That leads me into where I do want to be critical of this bill, because what it does do is it begins to address the issue of New Zealand’s status as a tax haven but does not go all the way. That means it is still more permissive of people who wish to take advantage of lax rules around the world and wish to evade and avoid paying their fair share of taxation around the world. That is something that we on this side of the House simply cannot support as a basic proposition. The Government really is out of touch if it thinks that New Zealanders are not concerned about this—if it thinks that New Zealanders are not concerned about our reputation here and abroad—and the Panama Papers are the tip of the iceberg.

I have to say that Mr Key’s comments at the time of the Panama Papers are something that we should all be concerned about. His immediate response was a concern about the $24 million of ticket clipping that the industry might lose on the way through, rather than about the integrity of the New Zealand tax system and our international reputation. That was his first thought. That was in his first interview on the matter after the Panama Papers broke. That was his concern.

The simplification processes in the bill for small business tax are something that we, of course, heartily support. They are overdue. The Labour Party put forward a proposal that we should simplify business tax and enable businesses to pay as they go, to set their own rate, and this proposal gets most of the way there—most of the way there. It is a little tepid, and I suspect that is in part because of the limitations of the Business Transformation package that has been put in place.

We have known since, I think, about 1993 that the IRD has relied on a tax collection system that is now well past its use-by date. That was years and years and years before Facebook was even a twinkle in the Facebook founder’s eye and long before, of course, many other social media we deal with today.

Chris Bishop: You were going to ban Facebook. You remember that?

Dr DAVID CLARK: This tax system that we work on has been here for a very long time and does indeed need to be updated. The member is quite wrong. He is on the wrong track. It is not unusual for that member to be on the wrong track. He is trying to get a few words in. He is hoping for a promotion in the Cabinet reshuffle. He has got his hand up over there. “Notice me. I want to jump the queue over a few of my mates. I’ll join the forum,” he goes. “I’ll see what I can get out of this in terms of raising my profile.” There is the member opposite. He is always one who is keen to get into the debate, to put his hand up and try to get some advantage over some of his colleagues.

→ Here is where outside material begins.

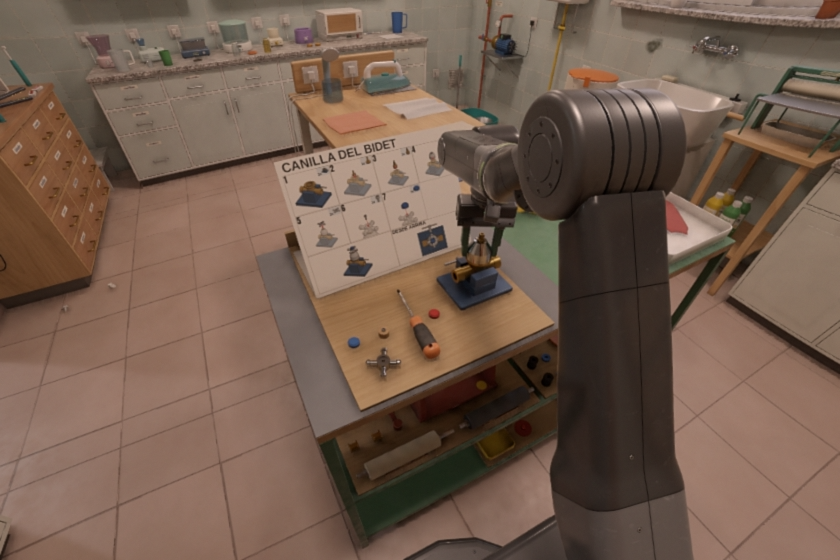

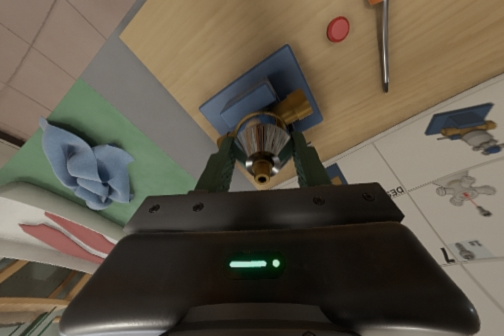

Coming back to the matter in the bill, we support the measures that are being taken to introduce a more simple tax system for businesses. There is no doubt that this is long overdue. The technology is there. It has been done overseas. It was done in the UK a long time ago. It is not something that New Zealand is unique in having—a system of collecting taxes from businesses. It makes sense to do it, and I can only say that it should have happened sooner.

The Labour Party had, of course, the proposal out, and I suspect, as I say, that the National Government has been dragging its feet. John Key said a few years ago that the tax system should not be held back because of outdated technology and that it would be worrying if it was. Well, of course, that is what we are seeing here—the slow and tepid process in that regard.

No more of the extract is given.